Chủ Nhật, 7 tháng 12, 2014

Mexican labor issues in U.S. food retail markets

To understand food policy in the United States, one must pay attention to Mexican and Central American farmworkers in this country, but also to farm labor in Mexico.

The Los Angeles Times today has started an article series and a remarkable video series on the Mexican workers who produce in Mexico for export to the United States.
The tomatoes, peppers and cucumbers arrive year-round by the ton, with peel-off stickers proclaiming "Product of Mexico."

Farm exports to the U.S. from Mexico have tripled to $7.6 billion in the last decade, enriching agribusinesses, distributors and retailers.

American consumers get all the salsa, squash and melons they can eat at affordable prices. And top U.S. brands — Wal-Mart, Whole Foods, Subway and Safeway, among many others — profit from produce they have come to depend on.

These corporations say their Mexican suppliers have committed to decent treatment and living conditions for workers.

But a Los Angeles Times investigation found that for thousands of farm laborers south of the border, the export boom is a story of exploitation and extreme hardship.
One future contributor to a more just food system could be policies that U.S. importers and supermarkets may adopt, stipulating standards for farm labor in the upstream supply chain. To some extent, such policies are being developed. The LA Times article reminds us that these policies are not yet working smoothly.

Another contributor to a more just food system could be changes in the supply and demand for farm labor, leading to higher wages and better working conditions. It is important to pay attention to these fundamental economics, and not just to labor standards that supermarkets promise to adopt.

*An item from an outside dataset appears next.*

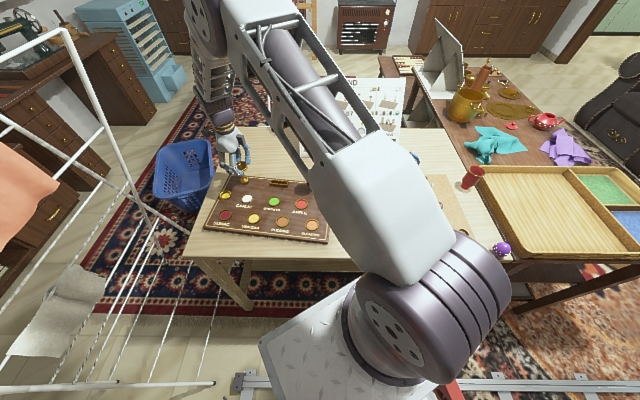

Two of the best agricultural economists covering this issue are Philip Martin and J. Edward Taylor. Their 2013 report, titled "Ripe with Change" (.pdf), summarizes (in somewhat blander language!) many of the same terrible conditions that the LA Times article reported, while also reporting some promising trends in tighter labor markets for Mexican farm workers. In particular, demand for agricultural production has been increasing across North America, while simultaneously employment demand in other Mexican industries has expanded. An essential question is whether Mexican workers will reap the benefits, or instead whether small increases in wages will provoke large increases in mechanization, leaving workers little better off than before.

Thứ Sáu, 5 tháng 9, 2014

What is this grain but blood and bones?

Recently, the Real Food Real Talk site asked several other writers and myself to answer briefly, "What does food justice mean to you?"

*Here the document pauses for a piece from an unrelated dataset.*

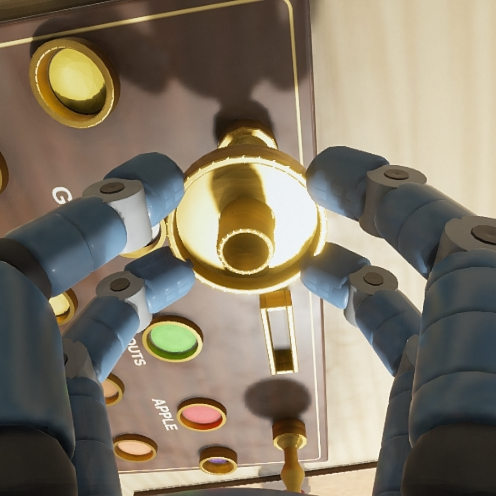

Much harder hitting than our answers, though, is this fierce reflection from the medieval poet Deschamps, written in the 14th century at a time when a popular working-class uprising had just been cruelly suppressed by the nobility.
"Therefore the innocent must die of hunger with whom these great wolves daily fill their maw," wrote Deschamps. "This grain, this corn, what is it but the blood and bones of the poor folk who have plowed the land? Wherefore their spirit crieth on God for vengeance. Woe to the lords, the councillors and all who steer us thus, and woe to all who are of their party, for no man careth now but to fill his bags."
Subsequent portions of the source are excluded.